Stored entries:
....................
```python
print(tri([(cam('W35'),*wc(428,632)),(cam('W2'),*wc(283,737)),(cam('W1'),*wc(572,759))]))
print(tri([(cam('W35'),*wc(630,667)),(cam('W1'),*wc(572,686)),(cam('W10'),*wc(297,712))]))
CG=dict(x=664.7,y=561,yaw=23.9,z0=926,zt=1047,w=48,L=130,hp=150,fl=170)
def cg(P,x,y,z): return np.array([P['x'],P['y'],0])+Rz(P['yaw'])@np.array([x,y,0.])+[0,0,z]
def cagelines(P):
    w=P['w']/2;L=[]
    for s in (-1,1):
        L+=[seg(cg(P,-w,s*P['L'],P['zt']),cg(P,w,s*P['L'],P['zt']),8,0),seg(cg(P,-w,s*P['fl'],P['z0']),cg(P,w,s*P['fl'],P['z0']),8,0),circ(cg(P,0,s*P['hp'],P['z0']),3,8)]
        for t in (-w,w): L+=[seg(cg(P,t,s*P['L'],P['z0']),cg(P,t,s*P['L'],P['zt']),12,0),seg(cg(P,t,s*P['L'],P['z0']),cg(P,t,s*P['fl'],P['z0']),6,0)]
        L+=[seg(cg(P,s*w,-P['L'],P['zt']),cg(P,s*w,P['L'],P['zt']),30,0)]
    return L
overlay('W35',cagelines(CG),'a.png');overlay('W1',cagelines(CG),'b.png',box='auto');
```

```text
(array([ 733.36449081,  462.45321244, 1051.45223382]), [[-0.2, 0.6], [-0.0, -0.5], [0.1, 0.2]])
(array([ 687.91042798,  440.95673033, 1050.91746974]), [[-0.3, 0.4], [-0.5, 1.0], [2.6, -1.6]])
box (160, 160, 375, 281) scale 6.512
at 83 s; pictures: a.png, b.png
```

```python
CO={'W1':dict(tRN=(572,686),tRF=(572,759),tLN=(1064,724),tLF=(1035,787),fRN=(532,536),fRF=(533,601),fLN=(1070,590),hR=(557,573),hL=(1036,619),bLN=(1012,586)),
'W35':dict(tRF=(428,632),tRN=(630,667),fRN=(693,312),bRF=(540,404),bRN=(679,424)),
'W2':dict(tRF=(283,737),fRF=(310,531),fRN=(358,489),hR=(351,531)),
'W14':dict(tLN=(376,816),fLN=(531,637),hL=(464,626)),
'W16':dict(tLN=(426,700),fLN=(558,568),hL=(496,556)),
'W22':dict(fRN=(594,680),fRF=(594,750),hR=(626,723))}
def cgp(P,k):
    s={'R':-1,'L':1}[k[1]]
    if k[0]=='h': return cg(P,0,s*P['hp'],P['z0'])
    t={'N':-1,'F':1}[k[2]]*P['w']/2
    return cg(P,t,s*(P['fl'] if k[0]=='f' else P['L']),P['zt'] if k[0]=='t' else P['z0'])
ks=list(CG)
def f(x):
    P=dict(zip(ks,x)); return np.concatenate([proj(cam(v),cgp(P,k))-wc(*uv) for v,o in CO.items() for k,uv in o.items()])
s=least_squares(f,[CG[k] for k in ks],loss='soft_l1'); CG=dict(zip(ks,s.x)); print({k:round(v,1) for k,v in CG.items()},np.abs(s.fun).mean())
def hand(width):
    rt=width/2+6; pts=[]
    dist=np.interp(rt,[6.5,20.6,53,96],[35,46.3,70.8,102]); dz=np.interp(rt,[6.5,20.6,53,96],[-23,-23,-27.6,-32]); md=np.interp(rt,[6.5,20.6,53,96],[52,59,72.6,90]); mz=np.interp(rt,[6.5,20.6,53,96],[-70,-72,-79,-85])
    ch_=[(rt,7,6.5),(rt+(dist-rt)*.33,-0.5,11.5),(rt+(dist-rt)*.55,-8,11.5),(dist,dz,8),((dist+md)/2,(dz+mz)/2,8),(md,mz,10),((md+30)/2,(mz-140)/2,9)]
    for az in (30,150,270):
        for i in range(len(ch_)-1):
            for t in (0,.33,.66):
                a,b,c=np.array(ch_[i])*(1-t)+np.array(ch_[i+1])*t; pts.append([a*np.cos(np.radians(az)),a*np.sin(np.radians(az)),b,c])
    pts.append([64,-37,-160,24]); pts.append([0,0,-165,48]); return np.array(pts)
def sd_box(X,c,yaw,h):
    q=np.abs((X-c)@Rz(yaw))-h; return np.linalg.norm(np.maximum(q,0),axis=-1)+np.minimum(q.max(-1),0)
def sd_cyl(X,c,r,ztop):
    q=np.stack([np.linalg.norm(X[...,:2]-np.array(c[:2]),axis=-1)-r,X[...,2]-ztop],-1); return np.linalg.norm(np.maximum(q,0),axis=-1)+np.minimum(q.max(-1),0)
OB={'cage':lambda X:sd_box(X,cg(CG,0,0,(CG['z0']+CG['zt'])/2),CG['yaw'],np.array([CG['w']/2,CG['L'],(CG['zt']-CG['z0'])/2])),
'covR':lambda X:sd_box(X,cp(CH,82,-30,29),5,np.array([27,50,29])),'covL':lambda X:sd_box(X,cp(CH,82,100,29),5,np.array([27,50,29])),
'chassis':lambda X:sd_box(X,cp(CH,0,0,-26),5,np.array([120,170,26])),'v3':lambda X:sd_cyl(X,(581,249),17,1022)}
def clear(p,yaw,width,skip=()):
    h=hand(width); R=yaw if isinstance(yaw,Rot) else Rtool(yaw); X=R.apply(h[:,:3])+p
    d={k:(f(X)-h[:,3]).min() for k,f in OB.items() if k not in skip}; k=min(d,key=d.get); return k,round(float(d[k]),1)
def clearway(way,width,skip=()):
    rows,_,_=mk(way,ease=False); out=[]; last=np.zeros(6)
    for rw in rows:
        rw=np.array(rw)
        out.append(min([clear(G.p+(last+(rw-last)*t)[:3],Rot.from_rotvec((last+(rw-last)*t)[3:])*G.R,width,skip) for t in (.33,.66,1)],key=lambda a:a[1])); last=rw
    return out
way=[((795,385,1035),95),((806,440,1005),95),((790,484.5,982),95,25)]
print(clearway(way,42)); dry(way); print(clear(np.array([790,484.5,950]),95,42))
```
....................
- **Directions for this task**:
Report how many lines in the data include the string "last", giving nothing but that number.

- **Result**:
2